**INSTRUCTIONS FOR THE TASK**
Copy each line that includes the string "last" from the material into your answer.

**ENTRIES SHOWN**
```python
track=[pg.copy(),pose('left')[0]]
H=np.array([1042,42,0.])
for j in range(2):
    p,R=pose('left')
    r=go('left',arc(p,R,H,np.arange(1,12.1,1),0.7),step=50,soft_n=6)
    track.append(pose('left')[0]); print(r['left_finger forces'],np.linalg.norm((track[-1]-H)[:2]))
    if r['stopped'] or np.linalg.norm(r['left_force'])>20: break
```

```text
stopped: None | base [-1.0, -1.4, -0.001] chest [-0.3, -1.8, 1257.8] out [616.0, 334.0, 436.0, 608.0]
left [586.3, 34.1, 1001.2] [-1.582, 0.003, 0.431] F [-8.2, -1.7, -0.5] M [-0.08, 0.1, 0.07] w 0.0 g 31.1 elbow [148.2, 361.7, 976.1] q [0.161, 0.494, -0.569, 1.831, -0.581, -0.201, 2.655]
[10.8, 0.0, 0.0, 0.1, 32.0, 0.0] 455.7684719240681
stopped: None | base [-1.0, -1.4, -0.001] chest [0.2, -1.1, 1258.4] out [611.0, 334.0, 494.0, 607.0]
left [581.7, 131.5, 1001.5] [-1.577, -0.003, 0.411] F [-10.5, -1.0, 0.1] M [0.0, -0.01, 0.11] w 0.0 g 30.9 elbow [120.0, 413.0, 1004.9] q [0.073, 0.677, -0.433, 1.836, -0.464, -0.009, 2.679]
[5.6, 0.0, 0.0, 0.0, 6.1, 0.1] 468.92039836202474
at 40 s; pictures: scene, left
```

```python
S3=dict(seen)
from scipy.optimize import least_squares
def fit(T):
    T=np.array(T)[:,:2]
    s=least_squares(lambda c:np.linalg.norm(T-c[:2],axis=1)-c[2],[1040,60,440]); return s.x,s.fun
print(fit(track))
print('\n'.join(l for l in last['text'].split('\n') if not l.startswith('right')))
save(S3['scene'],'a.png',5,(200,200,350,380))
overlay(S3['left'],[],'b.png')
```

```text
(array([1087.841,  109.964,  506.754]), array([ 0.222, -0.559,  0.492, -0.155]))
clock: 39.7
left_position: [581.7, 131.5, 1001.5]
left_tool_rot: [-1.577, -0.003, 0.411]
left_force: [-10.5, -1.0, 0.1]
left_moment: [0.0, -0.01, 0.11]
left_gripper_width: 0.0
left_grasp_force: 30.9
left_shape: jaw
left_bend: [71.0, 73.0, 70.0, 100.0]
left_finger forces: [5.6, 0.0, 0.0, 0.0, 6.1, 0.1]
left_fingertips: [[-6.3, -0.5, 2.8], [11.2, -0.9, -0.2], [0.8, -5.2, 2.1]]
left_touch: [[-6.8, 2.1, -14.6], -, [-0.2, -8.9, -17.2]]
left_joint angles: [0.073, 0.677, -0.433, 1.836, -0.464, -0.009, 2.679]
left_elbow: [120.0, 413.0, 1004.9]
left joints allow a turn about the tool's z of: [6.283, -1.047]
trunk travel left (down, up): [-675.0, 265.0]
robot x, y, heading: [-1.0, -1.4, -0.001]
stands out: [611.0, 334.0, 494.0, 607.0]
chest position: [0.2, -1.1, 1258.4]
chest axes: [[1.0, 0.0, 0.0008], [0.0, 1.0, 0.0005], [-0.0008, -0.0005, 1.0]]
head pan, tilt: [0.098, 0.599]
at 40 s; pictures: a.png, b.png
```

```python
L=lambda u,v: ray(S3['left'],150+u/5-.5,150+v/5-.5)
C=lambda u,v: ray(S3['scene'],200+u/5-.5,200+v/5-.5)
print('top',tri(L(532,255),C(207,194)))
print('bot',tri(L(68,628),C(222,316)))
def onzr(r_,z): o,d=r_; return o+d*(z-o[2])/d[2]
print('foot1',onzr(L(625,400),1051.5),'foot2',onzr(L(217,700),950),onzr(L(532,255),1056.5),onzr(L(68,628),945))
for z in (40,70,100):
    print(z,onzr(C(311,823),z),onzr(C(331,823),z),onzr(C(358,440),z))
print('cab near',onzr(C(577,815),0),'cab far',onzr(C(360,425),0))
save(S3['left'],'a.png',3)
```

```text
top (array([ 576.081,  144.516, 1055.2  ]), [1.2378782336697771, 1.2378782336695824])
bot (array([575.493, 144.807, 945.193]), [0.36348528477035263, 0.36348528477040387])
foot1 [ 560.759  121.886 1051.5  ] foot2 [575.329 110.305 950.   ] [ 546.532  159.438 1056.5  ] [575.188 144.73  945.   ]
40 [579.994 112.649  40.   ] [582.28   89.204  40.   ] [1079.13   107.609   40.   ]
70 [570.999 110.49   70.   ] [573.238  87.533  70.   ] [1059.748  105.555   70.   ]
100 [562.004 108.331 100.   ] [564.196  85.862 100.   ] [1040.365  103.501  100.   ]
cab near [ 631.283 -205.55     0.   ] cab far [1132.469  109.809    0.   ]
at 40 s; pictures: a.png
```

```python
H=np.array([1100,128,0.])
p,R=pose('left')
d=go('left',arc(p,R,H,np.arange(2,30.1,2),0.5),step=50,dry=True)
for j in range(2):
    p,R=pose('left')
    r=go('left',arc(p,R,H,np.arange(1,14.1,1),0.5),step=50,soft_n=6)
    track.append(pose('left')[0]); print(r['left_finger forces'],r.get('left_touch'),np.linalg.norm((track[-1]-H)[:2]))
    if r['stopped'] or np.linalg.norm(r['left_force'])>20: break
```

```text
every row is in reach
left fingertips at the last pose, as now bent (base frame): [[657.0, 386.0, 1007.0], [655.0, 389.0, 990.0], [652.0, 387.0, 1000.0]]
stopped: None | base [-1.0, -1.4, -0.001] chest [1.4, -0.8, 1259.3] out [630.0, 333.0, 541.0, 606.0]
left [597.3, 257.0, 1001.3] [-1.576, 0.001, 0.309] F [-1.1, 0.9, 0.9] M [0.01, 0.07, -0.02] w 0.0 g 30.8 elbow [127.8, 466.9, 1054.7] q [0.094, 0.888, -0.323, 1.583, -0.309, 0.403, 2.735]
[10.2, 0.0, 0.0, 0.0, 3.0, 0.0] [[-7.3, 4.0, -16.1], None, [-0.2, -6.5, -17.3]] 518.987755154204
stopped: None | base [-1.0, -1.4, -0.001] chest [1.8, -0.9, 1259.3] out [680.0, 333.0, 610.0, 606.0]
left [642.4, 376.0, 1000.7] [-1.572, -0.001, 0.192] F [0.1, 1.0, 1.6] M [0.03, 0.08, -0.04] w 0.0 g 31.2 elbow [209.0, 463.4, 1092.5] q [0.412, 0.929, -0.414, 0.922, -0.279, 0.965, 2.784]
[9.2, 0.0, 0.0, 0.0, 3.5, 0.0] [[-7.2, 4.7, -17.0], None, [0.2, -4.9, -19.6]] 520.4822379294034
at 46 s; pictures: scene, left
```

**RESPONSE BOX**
print('\n'.join(l for l in last['text'].split('\n') if not l.startswith('right')))
left fingertips at the last pose, as now bent (base frame): [[657.0, 386.0, 1007.0], [655.0, 389.0, 990.0], [652.0, 387.0, 1000.0]]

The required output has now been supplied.